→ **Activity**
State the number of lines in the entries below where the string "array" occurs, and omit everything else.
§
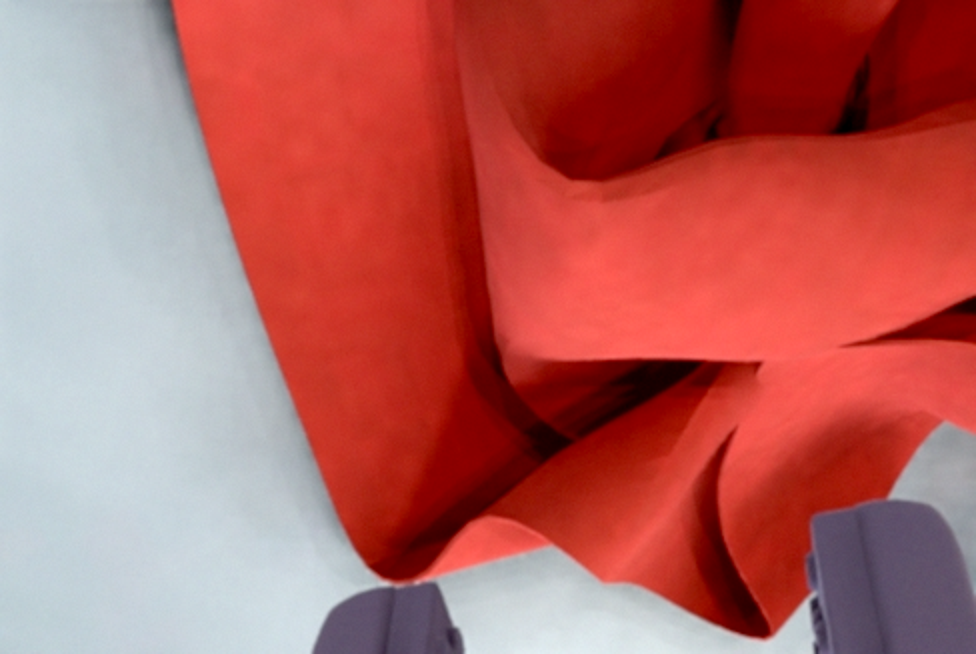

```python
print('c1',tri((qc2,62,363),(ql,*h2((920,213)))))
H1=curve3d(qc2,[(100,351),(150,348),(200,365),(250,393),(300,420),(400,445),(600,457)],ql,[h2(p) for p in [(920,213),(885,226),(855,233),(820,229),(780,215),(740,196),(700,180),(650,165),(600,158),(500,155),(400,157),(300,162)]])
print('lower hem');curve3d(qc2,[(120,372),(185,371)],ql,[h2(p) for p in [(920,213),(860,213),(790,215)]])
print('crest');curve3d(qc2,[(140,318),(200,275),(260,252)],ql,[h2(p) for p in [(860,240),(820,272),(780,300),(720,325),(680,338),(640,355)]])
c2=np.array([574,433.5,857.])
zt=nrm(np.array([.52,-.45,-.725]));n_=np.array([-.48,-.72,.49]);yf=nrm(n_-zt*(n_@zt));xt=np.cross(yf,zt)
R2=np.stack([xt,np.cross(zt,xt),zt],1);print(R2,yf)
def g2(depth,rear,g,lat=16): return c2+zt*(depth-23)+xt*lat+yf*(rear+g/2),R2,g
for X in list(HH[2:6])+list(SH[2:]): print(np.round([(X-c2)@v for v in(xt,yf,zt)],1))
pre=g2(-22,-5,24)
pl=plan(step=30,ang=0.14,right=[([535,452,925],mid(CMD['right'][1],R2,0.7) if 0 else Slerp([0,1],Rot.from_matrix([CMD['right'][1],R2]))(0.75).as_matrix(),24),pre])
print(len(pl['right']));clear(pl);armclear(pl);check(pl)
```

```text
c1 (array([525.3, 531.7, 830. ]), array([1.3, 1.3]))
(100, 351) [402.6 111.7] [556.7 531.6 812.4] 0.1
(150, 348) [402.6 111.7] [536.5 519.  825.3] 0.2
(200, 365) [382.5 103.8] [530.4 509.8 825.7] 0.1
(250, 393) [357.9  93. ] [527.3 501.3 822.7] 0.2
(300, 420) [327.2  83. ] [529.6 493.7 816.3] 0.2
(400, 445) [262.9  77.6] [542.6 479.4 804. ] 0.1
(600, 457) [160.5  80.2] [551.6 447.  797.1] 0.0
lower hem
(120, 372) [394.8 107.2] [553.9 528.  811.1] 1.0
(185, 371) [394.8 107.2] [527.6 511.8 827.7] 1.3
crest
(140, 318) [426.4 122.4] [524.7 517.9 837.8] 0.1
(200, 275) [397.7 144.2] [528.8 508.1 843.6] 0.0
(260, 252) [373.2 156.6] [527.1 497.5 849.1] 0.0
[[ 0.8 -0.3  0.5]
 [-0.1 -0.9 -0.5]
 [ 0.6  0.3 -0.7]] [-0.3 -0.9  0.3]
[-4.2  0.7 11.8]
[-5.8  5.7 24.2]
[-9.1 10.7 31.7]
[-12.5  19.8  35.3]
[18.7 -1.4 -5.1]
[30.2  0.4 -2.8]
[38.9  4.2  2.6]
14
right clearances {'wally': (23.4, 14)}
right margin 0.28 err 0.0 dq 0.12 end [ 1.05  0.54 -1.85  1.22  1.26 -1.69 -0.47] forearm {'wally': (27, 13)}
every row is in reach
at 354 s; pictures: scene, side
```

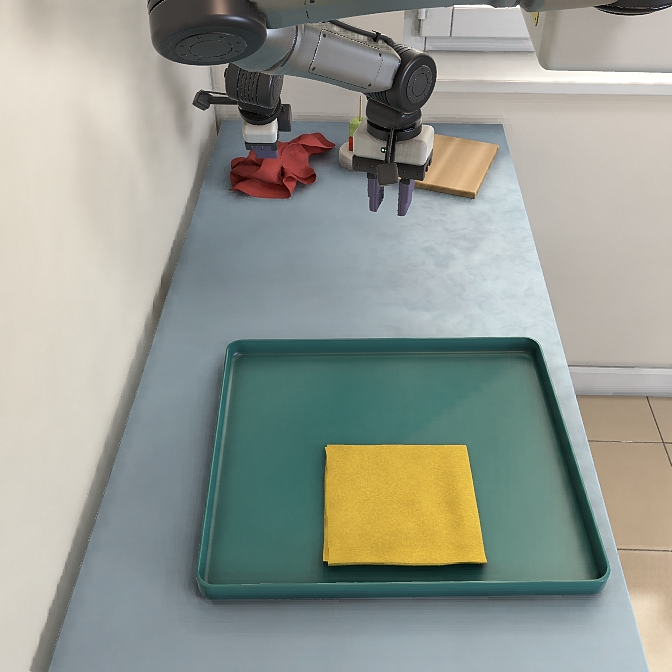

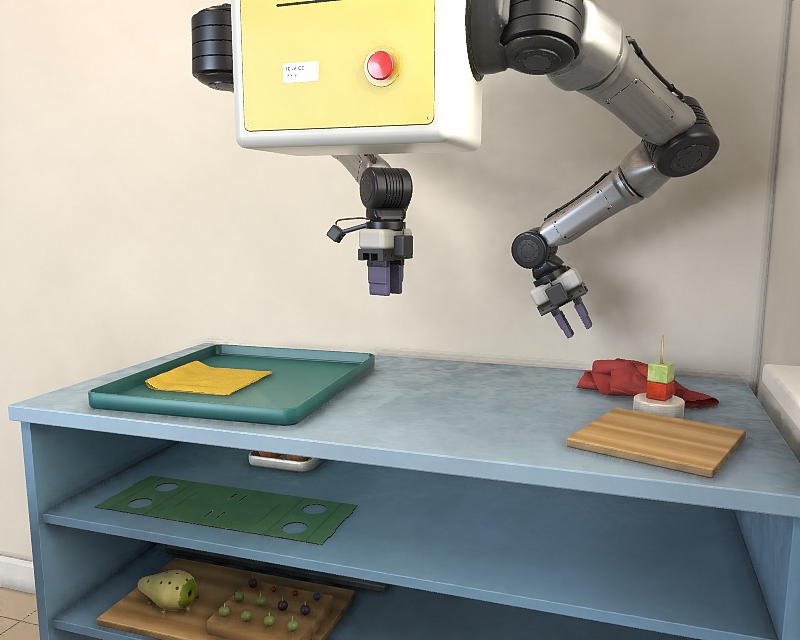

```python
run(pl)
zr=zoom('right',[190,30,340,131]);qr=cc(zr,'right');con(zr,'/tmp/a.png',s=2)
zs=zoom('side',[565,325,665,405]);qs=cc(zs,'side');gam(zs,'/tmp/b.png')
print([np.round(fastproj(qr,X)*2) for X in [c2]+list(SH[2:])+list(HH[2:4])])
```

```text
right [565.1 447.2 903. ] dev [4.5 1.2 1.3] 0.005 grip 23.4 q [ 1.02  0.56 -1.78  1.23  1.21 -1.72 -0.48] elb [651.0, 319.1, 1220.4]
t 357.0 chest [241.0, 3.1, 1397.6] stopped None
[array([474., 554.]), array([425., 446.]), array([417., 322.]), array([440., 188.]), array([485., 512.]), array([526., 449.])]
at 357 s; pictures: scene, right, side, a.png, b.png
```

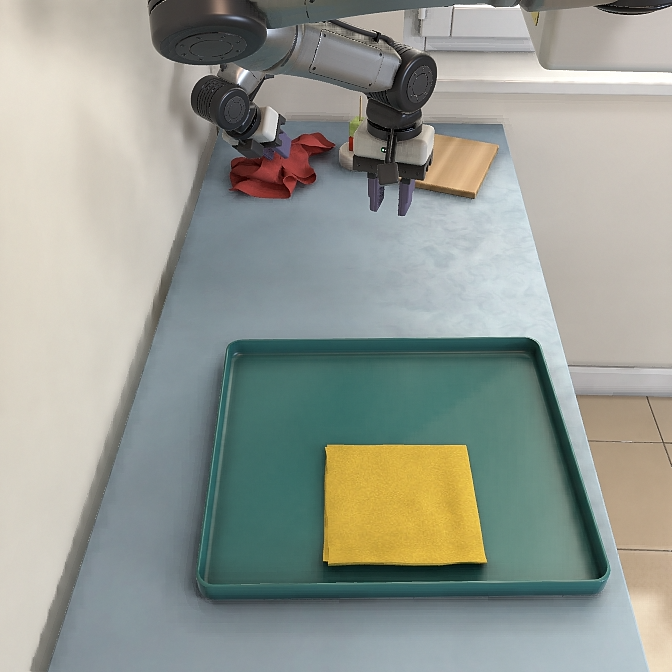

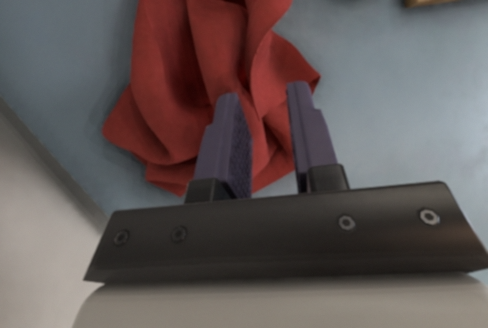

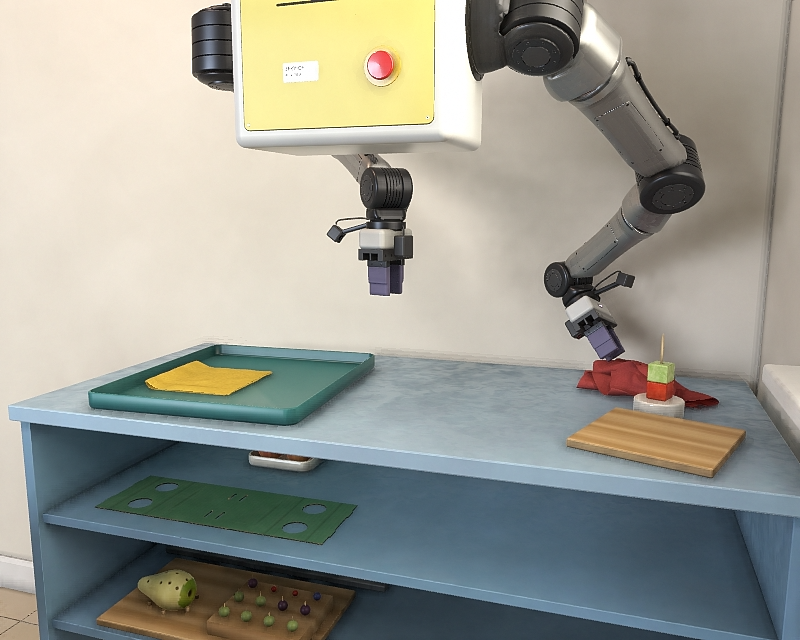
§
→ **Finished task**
4